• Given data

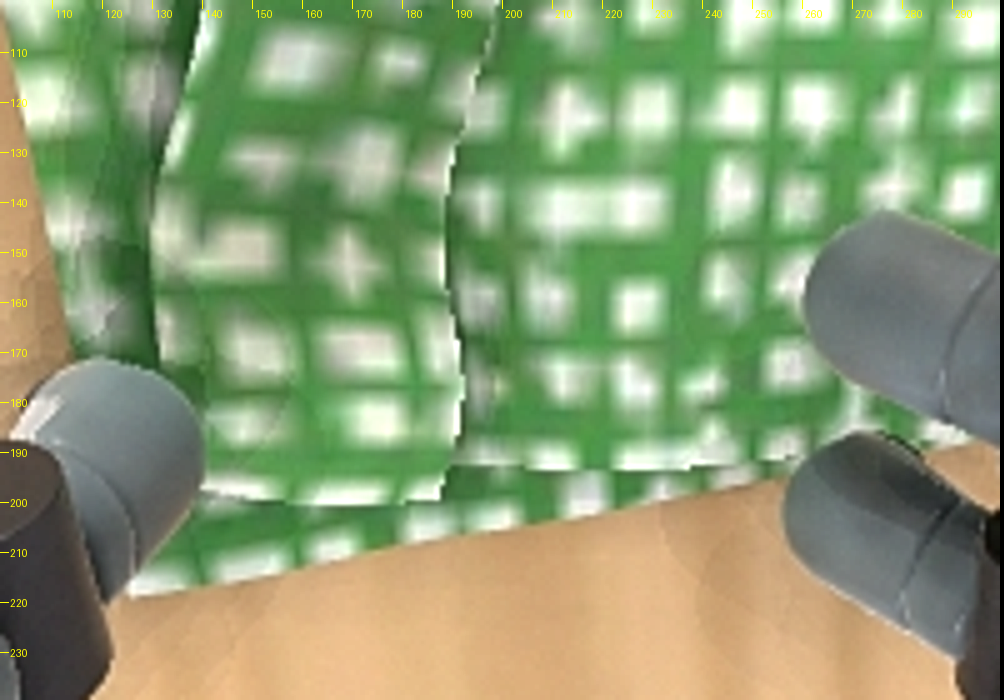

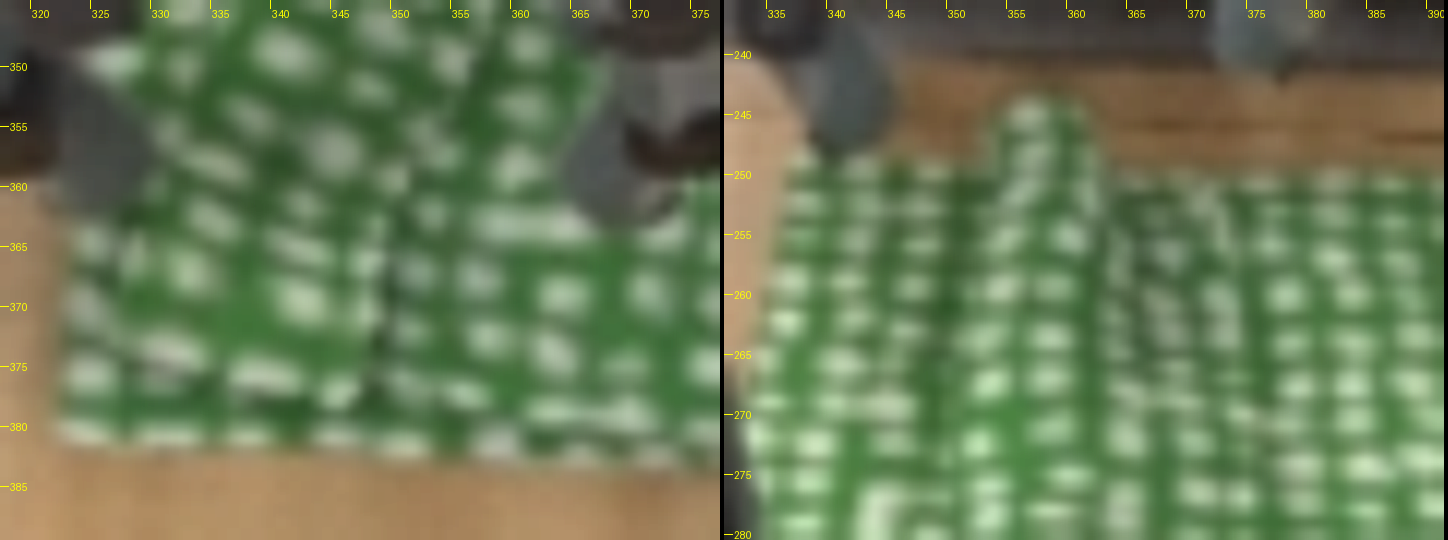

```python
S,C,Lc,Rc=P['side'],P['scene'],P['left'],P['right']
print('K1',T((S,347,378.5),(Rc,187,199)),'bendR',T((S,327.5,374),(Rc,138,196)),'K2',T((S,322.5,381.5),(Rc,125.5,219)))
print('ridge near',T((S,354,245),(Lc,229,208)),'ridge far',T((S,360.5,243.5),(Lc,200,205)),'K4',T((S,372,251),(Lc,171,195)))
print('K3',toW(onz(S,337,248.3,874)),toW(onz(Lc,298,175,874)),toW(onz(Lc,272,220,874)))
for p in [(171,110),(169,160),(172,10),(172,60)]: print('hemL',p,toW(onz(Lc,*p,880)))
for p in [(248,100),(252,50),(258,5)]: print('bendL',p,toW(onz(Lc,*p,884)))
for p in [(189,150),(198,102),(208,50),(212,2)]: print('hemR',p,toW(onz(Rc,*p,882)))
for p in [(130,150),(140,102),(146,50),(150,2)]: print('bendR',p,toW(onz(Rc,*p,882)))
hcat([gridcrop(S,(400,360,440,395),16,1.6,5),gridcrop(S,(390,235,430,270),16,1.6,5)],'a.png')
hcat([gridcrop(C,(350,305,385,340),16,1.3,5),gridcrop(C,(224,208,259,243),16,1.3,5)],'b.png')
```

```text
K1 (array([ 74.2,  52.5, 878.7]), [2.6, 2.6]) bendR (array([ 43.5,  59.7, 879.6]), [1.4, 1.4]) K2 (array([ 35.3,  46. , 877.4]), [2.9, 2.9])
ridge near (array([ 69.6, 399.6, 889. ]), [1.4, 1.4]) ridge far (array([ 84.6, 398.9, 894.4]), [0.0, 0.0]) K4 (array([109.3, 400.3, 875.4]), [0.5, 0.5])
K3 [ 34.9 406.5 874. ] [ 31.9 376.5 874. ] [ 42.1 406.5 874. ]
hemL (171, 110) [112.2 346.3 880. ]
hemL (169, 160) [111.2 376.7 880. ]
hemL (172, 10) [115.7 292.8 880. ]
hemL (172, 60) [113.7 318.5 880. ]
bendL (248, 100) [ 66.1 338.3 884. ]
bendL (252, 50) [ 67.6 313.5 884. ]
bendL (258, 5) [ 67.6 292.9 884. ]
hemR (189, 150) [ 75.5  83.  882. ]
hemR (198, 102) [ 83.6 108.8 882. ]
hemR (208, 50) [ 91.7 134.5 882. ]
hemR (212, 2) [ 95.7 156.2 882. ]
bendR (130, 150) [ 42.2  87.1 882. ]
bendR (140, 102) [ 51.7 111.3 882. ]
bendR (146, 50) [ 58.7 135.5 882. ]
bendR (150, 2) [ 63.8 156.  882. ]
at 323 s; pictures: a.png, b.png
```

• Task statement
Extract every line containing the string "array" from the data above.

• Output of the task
K1 (array([ 74.2,  52.5, 878.7]), [2.6, 2.6]) bendR (array([ 43.5,  59.7, 879.6]), [1.4, 1.4]) K2 (array([ 35.3,  46. , 877.4]), [2.9, 2.9])
ridge near (array([ 69.6, 399.6, 889. ]), [1.4, 1.4]) ridge far (array([ 84.6, 398.9, 894.4]), [0.0, 0.0]) K4 (array([109.3, 400.3, 875.4]), [0.5, 0.5])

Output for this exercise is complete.